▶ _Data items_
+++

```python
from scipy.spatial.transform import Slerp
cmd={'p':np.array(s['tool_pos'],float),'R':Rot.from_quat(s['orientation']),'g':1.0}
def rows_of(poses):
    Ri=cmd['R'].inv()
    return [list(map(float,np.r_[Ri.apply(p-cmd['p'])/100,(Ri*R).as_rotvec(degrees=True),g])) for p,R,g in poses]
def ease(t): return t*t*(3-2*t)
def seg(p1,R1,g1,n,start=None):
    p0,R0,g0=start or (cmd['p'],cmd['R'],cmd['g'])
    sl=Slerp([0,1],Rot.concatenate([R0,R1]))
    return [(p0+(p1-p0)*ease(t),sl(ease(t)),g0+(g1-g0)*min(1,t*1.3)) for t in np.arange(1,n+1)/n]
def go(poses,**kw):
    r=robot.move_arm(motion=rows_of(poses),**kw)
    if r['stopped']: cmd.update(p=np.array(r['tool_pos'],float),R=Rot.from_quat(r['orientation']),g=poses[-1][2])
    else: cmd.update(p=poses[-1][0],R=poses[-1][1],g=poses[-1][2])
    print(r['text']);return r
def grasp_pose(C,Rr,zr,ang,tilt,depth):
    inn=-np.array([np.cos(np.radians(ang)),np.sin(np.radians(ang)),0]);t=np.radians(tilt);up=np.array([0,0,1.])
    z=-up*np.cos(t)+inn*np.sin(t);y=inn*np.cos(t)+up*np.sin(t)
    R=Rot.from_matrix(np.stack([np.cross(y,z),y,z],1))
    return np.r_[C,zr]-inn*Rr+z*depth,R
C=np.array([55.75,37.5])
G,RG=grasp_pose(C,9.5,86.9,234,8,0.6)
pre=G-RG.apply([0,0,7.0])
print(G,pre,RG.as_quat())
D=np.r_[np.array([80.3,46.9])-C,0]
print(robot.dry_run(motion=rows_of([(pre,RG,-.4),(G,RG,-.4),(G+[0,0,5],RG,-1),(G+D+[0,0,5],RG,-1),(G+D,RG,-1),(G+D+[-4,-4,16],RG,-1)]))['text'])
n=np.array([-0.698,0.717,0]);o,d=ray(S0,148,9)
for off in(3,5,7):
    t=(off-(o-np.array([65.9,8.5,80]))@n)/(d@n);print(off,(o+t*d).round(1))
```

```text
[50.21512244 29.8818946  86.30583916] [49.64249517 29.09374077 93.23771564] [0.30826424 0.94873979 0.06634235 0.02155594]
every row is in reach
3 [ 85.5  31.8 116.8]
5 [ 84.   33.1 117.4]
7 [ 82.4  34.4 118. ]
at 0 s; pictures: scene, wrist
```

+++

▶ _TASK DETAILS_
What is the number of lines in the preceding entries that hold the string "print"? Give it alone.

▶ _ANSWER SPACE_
4